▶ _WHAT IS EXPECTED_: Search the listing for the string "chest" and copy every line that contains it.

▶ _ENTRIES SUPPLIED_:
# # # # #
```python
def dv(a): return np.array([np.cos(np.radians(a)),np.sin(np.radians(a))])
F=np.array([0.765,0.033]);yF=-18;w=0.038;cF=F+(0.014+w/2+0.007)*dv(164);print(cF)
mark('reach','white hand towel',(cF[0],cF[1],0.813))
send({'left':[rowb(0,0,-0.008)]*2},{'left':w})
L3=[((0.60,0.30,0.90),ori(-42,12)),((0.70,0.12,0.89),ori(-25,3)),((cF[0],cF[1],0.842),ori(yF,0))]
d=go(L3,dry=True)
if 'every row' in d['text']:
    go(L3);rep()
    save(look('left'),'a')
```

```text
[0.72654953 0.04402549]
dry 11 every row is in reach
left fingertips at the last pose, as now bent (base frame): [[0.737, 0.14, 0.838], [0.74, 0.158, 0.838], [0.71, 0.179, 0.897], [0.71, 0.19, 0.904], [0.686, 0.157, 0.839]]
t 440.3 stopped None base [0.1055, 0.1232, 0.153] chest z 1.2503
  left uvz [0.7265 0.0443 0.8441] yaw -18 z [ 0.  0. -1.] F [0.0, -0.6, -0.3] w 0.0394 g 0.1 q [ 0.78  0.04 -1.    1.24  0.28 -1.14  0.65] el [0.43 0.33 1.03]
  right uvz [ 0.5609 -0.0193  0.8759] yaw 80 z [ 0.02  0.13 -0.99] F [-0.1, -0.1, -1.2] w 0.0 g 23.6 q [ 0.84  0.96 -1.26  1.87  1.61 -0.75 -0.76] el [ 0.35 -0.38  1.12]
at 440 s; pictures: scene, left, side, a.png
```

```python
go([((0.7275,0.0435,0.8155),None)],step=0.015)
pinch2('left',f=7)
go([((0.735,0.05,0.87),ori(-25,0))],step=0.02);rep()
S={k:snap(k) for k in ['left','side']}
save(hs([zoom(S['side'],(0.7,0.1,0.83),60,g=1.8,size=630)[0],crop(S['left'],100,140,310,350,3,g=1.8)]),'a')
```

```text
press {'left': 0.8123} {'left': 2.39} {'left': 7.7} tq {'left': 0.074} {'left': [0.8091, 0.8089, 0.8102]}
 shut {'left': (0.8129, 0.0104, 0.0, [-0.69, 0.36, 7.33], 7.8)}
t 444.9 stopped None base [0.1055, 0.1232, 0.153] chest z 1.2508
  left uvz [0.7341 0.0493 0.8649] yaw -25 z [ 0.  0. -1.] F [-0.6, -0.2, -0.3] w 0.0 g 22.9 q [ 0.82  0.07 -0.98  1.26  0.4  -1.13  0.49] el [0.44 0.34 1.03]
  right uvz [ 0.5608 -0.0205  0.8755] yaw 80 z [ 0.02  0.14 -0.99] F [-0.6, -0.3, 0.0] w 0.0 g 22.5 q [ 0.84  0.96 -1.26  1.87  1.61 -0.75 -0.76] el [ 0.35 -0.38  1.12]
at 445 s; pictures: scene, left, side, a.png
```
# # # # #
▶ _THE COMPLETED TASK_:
t 440.3 stopped None base [0.1055, 0.1232, 0.153] chest z 1.2503
t 444.9 stopped None base [0.1055, 0.1232, 0.153] chest z 1.2508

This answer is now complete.